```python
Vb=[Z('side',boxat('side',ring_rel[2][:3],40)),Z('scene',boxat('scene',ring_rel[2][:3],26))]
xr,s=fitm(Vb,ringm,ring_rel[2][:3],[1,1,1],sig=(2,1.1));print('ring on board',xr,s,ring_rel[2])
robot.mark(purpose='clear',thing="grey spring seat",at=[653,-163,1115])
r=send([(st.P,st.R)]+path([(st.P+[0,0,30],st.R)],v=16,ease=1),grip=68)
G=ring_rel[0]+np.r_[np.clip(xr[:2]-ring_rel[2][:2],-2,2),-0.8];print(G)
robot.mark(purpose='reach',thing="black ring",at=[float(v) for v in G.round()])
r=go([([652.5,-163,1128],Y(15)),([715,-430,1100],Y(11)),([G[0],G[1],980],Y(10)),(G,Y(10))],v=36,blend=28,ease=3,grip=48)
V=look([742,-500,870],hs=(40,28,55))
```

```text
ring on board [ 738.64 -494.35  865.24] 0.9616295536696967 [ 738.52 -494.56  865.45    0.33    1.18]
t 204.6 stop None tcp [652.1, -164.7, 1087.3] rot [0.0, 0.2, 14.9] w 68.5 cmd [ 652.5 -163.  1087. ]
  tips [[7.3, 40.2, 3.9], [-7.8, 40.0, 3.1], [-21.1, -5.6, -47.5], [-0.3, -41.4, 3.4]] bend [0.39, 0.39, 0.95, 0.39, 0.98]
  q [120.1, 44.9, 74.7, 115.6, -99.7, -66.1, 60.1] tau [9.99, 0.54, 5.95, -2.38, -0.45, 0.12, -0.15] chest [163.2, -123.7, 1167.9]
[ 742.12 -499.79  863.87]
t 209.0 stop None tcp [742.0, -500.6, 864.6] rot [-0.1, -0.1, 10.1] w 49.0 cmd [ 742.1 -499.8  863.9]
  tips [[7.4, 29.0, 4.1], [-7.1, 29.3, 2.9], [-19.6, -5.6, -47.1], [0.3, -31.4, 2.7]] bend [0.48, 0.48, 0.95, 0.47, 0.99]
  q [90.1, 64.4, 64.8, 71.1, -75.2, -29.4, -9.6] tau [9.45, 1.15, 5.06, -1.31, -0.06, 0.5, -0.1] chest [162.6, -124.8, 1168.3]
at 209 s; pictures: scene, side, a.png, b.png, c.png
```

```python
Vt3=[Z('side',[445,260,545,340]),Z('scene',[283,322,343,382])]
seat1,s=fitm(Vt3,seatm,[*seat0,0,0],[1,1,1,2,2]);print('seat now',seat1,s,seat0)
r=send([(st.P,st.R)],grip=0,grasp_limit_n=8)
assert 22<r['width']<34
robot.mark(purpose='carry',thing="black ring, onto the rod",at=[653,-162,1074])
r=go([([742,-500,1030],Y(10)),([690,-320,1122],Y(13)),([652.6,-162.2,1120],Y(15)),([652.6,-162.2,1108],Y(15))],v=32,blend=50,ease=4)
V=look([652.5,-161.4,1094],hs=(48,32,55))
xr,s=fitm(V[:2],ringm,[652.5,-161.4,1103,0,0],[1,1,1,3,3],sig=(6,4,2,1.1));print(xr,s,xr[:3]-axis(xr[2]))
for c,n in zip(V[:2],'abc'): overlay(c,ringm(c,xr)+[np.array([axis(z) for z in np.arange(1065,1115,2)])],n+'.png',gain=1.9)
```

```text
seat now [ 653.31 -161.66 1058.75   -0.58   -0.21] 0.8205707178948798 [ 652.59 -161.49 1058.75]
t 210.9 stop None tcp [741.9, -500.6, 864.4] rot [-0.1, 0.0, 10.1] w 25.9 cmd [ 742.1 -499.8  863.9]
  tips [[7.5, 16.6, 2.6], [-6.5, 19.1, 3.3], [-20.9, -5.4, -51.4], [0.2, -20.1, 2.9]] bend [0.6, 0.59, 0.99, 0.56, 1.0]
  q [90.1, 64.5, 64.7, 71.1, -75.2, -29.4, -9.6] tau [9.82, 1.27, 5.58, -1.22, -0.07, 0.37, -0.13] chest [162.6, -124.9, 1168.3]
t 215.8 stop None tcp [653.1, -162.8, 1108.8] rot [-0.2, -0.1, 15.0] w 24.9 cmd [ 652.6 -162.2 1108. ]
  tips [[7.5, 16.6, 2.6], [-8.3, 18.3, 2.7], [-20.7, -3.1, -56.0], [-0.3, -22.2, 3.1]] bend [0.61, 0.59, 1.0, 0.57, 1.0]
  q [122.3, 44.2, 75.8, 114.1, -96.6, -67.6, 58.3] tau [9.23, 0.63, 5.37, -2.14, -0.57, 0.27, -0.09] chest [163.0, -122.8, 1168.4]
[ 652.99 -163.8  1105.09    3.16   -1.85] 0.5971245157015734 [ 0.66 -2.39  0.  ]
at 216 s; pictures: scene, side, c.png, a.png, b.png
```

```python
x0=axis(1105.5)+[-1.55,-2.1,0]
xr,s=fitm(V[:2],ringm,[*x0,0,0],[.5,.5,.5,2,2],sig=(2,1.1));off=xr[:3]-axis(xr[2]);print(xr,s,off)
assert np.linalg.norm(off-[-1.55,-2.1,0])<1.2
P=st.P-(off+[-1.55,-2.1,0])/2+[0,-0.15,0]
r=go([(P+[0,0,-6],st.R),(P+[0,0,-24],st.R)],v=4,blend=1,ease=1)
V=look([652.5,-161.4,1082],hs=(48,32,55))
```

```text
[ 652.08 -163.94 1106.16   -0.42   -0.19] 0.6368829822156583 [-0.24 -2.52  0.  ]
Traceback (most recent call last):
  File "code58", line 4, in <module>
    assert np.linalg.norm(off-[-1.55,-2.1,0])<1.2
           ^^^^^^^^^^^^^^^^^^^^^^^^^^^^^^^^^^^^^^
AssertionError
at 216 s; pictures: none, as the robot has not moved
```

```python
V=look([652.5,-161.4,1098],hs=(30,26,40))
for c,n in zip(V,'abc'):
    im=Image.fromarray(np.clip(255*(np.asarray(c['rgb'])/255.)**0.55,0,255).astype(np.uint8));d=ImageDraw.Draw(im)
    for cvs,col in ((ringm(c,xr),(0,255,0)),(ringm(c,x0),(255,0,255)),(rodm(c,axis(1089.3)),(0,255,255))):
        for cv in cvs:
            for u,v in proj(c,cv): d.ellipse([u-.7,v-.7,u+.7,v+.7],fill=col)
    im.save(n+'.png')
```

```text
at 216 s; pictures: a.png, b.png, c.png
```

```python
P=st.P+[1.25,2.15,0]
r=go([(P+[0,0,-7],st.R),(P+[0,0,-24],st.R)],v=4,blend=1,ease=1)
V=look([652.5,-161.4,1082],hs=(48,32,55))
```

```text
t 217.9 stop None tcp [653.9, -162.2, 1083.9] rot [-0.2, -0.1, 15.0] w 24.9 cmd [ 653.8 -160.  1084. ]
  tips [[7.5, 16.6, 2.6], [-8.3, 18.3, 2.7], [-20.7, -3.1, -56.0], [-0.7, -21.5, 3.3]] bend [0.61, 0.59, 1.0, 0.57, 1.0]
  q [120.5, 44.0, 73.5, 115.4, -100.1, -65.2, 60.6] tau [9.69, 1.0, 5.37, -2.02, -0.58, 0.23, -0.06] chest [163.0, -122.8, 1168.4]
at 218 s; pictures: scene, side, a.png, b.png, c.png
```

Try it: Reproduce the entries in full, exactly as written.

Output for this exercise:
```python
Vb=[Z('side',boxat('side',ring_rel[2][:3],40)),Z('scene',boxat('scene',ring_rel[2][:3],26))]
xr,s=fitm(Vb,ringm,ring_rel[2][:3],[1,1,1],sig=(2,1.1));print('ring on board',xr,s,ring_rel[2])
robot.mark(purpose='clear',thing="grey spring seat",at=[653,-163,1115])
r=send([(st.P,st.R)]+path([(st.P+[0,0,30],st.R)],v=16,ease=1),grip=68)
G=ring_rel[0]+np.r_[np.clip(xr[:2]-ring_rel[2][:2],-2,2),-0.8];print(G)
robot.mark(purpose='reach',thing="black ring",at=[float(v) for v in G.round()])
r=go([([652.5,-163,1128],Y(15)),([715,-430,1100],Y(11)),([G[0],G[1],980],Y(10)),(G,Y(10))],v=36,blend=28,ease=3,grip=48)
V=look([742,-500,870],hs=(40,28,55))
```

```text
ring on board [ 738.64 -494.35  865.24] 0.9616295536696967 [ 738.52 -494.56  865.45    0.33    1.18]
t 204.6 stop None tcp [652.1, -164.7, 1087.3] rot [0.0, 0.2, 14.9] w 68.5 cmd [ 652.5 -163.  1087. ]
  tips [[7.3, 40.2, 3.9], [-7.8, 40.0, 3.1], [-21.1, -5.6, -47.5], [-0.3, -41.4, 3.4]] bend [0.39, 0.39, 0.95, 0.39, 0.98]
  q [120.1, 44.9, 74.7, 115.6, -99.7, -66.1, 60.1] tau [9.99, 0.54, 5.95, -2.38, -0.45, 0.12, -0.15] chest [163.2, -123.7, 1167.9]
[ 742.12 -499.79  863.87]
t 209.0 stop None tcp [742.0, -500.6, 864.6] rot [-0.1, -0.1, 10.1] w 49.0 cmd [ 742.1 -499.8  863.9]
  tips [[7.4, 29.0, 4.1], [-7.1, 29.3, 2.9], [-19.6, -5.6, -47.1], [0.3, -31.4, 2.7]] bend [0.48, 0.48, 0.95, 0.47, 0.99]
  q [90.1, 64.4, 64.8, 71.1, -75.2, -29.4, -9.6] tau [9.45, 1.15, 5.06, -1.31, -0.06, 0.5, -0.1] chest [162.6, -124.8, 1168.3]
at 209 s; pictures: scene, side, a.png, b.png, c.png
```

```python
Vt3=[Z('side',[445,260,545,340]),Z('scene',[283,322,343,382])]
seat1,s=fitm(Vt3,seatm,[*seat0,0,0],[1,1,1,2,2]);print('seat now',seat1,s,seat0)
r=send([(st.P,st.R)],grip=0,grasp_limit_n=8)
assert 22<r['width']<34
robot.mark(purpose='carry',thing="black ring, onto the rod",at=[653,-162,1074])
r=go([([742,-500,1030],Y(10)),([690,-320,1122],Y(13)),([652.6,-162.2,1120],Y(15)),([652.6,-162.2,1108],Y(15))],v=32,blend=50,ease=4)
V=look([652.5,-161.4,1094],hs=(48,32,55))
xr,s=fitm(V[:2],ringm,[652.5,-161.4,1103,0,0],[1,1,1,3,3],sig=(6,4,2,1.1));print(xr,s,xr[:3]-axis(xr[2]))
for c,n in zip(V[:2],'abc'): overlay(c,ringm(c,xr)+[np.array([axis(z) for z in np.arange(1065,1115,2)])],n+'.png',gain=1.9)
```

```text
seat now [ 653.31 -161.66 1058.75   -0.58   -0.21] 0.8205707178948798 [ 652.59 -161.49 1058.75]
t 210.9 stop None tcp [741.9, -500.6, 864.4] rot [-0.1, 0.0, 10.1] w 25.9 cmd [ 742.1 -499.8  863.9]
  tips [[7.5, 16.6, 2.6], [-6.5, 19.1, 3.3], [-20.9, -5.4, -51.4], [0.2, -20.1, 2.9]] bend [0.6, 0.59, 0.99, 0.56, 1.0]
  q [90.1, 64.5, 64.7, 71.1, -75.2, -29.4, -9.6] tau [9.82, 1.27, 5.58, -1.22, -0.07, 0.37, -0.13] chest [162.6, -124.9, 1168.3]
t 215.8 stop None tcp [653.1, -162.8, 1108.8] rot [-0.2, -0.1, 15.0] w 24.9 cmd [ 652.6 -162.2 1108. ]
  tips [[7.5, 16.6, 2.6], [-8.3, 18.3, 2.7], [-20.7, -3.1, -56.0], [-0.3, -22.2, 3.1]] bend [0.61, 0.59, 1.0, 0.57, 1.0]
  q [122.3, 44.2, 75.8, 114.1, -96.6, -67.6, 58.3] tau [9.23, 0.63, 5.37, -2.14, -0.57, 0.27, -0.09] chest [163.0, -122.8, 1168.4]
[ 652.99 -163.8  1105.09    3.16   -1.85] 0.5971245157015734 [ 0.66 -2.39  0.  ]
at 216 s; pictures: scene, side, c.png, a.png, b.png
```

```python
x0=axis(1105.5)+[-1.55,-2.1,0]
xr,s=fitm(V[:2],ringm,[*x0,0,0],[.5,.5,.5,2,2],sig=(2,1.1));off=xr[:3]-axis(xr[2]);print(xr,s,off)
assert np.linalg.norm(off-[-1.55,-2.1,0])<1.2
P=st.P-(off+[-1.55,-2.1,0])/2+[0,-0.15,0]
r=go([(P+[0,0,-6],st.R),(P+[0,0,-24],st.R)],v=4,blend=1,ease=1)
V=look([652.5,-161.4,1082],hs=(48,32,55))
```

```text
[ 652.08 -163.94 1106.16   -0.42   -0.19] 0.6368829822156583 [-0.24 -2.52  0.  ]
Traceback (most recent call last):
  File "code58", line 4, in <module>
    assert np.linalg.norm(off-[-1.55,-2.1,0])<1.2
           ^^^^^^^^^^^^^^^^^^^^^^^^^^^^^^^^^^^^^^
AssertionError
at 216 s; pictures: none, as the robot has not moved
```

```python
V=look([652.5,-161.4,1098],hs=(30,26,40))
for c,n in zip(V,'abc'):
    im=Image.fromarray(np.clip(255*(np.asarray(c['rgb'])/255.)**0.55,0,255).astype(np.uint8));d=ImageDraw.Draw(im)
    for cvs,col in ((ringm(c,xr),(0,255,0)),(ringm(c,x0),(255,0,255)),(rodm(c,axis(1089.3)),(0,255,255))):
        for cv in cvs:
            for u,v in proj(c,cv): d.ellipse([u-.7,v-.7,u+.7,v+.7],fill=col)
    im.save(n+'.png')
```

```text
at 216 s; pictures: a.png, b.png, c.png
```

```python
P=st.P+[1.25,2.15,0]
r=go([(P+[0,0,-7],st.R),(P+[0,0,-24],st.R)],v=4,blend=1,ease=1)
V=look([652.5,-161.4,1082],hs=(48,32,55))
```

```text
t 217.9 stop None tcp [653.9, -162.2, 1083.9] rot [-0.2, -0.1, 15.0] w 24.9 cmd [ 653.8 -160.  1084. ]
  tips [[7.5, 16.6, 2.6], [-8.3, 18.3, 2.7], [-20.7, -3.1, -56.0], [-0.7, -21.5, 3.3]] bend [0.61, 0.59, 1.0, 0.57, 1.0]
  q [120.5, 44.0, 73.5, 115.4, -100.1, -65.2, 60.6] tau [9.69, 1.0, 5.37, -2.02, -0.58, 0.23, -0.06] chest [163.0, -122.8, 1168.4]
at 218 s; pictures: scene, side, a.png, b.png, c.png
```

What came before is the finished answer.